LPB, Department of Hydraulics and Sanitary Engineering, São Carlos School of Engineering, University of São Paulo (USP), Avenida João Dagnone, 1100, São Carlos, SP, 13563-120, Brazil.
CTBE, CNPEM, Rua Giuseppe Máximo Scolfaro 10000, Campinas, SP, 13083-970, Brazil.
Water Res. 2018 Jan 1;128:350-361. doi: 10.1016/j.watres.2017.10.060. Epub 2017 Oct 30.
Biological hydrogen production was investigated in continuous acidogenic reactors fed with sucrose at 30 °C without pH control. In the first experimental phase, three reactors were compared: a structured fixed-bed (FB), a granular UASB (UG) and a flocculent UASB (UF-1).
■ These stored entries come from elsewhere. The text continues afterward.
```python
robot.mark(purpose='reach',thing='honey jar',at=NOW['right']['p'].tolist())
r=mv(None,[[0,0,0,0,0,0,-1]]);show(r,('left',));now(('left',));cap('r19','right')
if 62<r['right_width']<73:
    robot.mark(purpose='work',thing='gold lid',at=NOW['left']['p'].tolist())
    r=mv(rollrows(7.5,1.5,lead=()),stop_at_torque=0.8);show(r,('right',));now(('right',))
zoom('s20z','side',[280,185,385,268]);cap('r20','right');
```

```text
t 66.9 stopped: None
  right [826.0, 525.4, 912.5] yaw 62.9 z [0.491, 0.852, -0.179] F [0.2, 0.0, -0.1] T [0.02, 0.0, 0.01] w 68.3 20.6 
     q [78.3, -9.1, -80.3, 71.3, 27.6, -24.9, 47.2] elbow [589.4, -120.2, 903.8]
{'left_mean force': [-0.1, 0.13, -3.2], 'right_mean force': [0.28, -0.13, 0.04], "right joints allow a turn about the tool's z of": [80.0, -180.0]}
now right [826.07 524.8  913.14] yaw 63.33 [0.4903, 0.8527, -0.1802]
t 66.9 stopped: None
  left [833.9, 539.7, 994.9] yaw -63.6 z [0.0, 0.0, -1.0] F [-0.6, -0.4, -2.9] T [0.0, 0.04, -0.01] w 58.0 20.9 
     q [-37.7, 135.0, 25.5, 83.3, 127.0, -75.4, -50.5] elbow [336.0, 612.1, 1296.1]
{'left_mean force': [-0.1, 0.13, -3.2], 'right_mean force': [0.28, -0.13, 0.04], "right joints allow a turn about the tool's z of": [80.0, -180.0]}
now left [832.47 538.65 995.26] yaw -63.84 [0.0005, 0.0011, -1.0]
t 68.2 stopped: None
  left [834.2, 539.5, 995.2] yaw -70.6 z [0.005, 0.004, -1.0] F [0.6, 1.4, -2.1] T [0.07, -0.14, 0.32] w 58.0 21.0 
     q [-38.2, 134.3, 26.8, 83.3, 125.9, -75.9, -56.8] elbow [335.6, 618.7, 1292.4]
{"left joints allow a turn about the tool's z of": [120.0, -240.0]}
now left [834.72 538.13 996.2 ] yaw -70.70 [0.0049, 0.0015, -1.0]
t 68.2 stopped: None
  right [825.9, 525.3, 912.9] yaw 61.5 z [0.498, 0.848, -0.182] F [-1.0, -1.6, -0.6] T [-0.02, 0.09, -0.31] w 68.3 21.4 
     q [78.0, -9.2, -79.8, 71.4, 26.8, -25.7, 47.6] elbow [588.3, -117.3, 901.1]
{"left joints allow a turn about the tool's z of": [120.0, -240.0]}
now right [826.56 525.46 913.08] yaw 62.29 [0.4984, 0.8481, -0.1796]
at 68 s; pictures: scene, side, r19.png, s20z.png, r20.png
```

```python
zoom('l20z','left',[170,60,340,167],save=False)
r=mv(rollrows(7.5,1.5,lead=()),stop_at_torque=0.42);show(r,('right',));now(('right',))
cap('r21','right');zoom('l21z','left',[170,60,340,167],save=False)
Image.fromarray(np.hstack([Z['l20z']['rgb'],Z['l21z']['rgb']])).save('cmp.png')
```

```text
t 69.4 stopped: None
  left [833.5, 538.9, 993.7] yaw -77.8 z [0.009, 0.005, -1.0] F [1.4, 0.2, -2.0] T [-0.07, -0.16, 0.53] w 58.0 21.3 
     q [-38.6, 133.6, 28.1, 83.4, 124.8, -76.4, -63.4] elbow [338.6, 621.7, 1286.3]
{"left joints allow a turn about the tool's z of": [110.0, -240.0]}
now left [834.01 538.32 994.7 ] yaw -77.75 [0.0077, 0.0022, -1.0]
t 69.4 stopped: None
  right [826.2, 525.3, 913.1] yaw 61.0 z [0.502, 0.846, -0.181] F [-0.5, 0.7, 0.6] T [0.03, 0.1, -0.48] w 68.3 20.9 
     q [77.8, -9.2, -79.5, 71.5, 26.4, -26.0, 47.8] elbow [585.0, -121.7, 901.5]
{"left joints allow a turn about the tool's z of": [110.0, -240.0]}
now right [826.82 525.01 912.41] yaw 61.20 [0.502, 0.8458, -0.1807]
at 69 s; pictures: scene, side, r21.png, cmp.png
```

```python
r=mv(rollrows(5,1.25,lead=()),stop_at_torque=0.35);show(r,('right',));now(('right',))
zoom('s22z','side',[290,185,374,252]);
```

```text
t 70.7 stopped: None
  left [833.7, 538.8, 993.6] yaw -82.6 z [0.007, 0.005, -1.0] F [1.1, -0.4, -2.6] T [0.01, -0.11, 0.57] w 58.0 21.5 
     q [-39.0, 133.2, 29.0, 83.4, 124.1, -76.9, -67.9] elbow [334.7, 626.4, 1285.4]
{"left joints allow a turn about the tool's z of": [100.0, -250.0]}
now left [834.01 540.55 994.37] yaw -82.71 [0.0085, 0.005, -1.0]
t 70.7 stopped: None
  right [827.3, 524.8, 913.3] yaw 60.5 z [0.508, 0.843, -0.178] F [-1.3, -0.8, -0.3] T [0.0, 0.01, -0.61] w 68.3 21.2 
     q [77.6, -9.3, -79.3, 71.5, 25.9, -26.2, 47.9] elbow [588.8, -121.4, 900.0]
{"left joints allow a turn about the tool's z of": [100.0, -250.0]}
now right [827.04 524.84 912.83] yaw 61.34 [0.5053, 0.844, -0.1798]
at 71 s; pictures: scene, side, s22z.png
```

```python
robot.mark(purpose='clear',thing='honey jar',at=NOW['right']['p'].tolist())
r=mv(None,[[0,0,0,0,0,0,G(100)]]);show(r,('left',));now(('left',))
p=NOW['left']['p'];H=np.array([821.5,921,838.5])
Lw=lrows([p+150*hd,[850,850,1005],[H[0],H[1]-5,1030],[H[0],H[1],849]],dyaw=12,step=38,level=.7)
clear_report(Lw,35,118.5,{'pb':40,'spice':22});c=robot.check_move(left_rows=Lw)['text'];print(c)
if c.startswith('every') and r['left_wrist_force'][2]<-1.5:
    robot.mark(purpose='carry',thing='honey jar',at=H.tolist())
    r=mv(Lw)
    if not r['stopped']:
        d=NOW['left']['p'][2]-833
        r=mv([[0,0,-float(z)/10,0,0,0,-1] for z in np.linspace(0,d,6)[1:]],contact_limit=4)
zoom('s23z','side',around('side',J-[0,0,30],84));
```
They were run at 3.3 h HRT and 33 gCOD Ld OLR. Hydrogen production occurred throughout the experimental period with an average effluent pH of only 2.8. The FB, UG and UF-1 reactors presented volumetric hydrogen production rates (VHPR) of 95 ± 69, 45 ± 37 and 54 ± 32 mLH Lh, respectively; and H yields (HY) of 1.5 ± 0.8, 0.8 ± 0.6 and 1.2 ± 0.7 molH mol sucrose, respectively. The UF-1 reactor showed intermediate VHPR and HY, but no declining trend, contrary to what was observed in the FB reactor. Thus, aiming at continuous and long-term H production, a flocculent UASB was applied in the second experimental phase. In this phase, the HRT of the acidogenic reactor, which was named UF-2, was raised to 4.6 h, resulting in an OLR of 25 gCOD Ld. The VHPR and the HY increased considerably to 175 ± 44 mLH Lh and 3.4 ± 0.7 molH mol sucrose, respectively. These improvements were accompanied by greater sucrose removal, higher suspended biomass concentration, less production of lactate and more of acetate, and high ethanol concentration. Contradicting the current published literature data that reports strong inhibition of H production by dark fermentation at pH less than 4.0, the UF-2 reactor presented stable, long-term H production with satisfactory yields at pH 2.7 on average. 16 S rDNA sequencing revealed that two sequences assigned as Ethanoligenens and Clostridium accounted for over 70% of the microbiota in all the reactors. The non-necessity of adding alkalizing agents and the successful H production under very acid conditions, demonstrated in this study, open a new field of investigation in biological hydrogen production by dark fermentation towards a more sustainable and feasible technology.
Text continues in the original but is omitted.